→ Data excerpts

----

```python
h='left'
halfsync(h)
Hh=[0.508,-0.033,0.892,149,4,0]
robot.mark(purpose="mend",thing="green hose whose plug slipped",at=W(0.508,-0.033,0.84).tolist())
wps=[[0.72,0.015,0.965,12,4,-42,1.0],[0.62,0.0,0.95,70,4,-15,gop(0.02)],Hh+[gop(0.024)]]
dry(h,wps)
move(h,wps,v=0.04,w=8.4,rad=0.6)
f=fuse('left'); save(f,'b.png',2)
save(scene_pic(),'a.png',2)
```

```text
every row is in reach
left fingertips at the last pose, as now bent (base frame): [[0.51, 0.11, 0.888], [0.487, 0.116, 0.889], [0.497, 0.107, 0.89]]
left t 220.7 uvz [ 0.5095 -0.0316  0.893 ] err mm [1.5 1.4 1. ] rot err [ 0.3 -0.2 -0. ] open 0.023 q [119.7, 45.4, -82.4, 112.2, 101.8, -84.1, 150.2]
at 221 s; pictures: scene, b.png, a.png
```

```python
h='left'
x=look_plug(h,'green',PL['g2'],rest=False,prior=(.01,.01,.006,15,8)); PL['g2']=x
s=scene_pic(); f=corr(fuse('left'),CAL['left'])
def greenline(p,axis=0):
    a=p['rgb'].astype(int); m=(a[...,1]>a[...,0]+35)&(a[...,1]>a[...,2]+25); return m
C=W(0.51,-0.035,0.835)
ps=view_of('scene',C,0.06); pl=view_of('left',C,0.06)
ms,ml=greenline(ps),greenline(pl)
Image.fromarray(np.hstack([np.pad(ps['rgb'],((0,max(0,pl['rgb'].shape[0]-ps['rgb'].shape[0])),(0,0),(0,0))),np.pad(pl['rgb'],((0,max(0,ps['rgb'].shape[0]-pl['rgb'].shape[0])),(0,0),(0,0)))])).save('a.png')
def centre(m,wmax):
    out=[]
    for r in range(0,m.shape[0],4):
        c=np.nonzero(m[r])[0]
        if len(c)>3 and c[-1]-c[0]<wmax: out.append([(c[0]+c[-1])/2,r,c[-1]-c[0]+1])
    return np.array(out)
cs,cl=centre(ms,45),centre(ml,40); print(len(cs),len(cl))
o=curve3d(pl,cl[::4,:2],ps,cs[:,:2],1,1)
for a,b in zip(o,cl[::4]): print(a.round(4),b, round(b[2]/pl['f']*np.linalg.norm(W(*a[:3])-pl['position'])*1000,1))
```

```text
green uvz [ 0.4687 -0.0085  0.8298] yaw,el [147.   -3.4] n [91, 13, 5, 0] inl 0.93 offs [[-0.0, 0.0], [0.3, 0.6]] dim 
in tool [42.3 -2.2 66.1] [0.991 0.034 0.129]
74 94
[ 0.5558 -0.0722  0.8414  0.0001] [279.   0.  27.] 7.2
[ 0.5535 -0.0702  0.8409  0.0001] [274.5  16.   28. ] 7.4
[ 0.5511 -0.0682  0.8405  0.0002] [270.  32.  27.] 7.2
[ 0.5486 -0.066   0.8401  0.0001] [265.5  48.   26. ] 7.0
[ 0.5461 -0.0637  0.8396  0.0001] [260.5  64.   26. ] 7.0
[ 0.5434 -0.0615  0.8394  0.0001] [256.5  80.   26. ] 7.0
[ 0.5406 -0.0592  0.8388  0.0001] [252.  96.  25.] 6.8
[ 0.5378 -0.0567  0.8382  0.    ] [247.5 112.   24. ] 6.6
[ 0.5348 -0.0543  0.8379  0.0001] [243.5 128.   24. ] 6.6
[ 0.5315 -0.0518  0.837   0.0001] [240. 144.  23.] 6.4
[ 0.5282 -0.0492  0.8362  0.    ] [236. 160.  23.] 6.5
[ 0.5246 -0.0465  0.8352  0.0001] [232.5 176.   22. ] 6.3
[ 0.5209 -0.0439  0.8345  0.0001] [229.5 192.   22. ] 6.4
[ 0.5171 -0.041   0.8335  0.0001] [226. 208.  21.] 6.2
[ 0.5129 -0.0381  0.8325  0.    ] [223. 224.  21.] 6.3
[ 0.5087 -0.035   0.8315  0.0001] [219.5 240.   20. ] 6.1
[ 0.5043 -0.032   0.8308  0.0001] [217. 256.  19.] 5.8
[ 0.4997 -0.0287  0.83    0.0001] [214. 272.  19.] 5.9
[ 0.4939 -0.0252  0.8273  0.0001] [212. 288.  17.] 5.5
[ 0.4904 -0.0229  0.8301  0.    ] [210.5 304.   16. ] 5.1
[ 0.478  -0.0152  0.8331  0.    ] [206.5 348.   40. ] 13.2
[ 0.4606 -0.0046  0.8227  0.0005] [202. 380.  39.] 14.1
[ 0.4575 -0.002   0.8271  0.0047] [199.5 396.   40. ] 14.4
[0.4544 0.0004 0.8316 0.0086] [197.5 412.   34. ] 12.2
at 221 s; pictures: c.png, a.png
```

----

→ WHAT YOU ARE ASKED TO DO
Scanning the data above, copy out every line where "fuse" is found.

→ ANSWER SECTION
f=fuse('left'); save(f,'b.png',2)
s=scene_pic(); f=corr(fuse('left'),CAL['left'])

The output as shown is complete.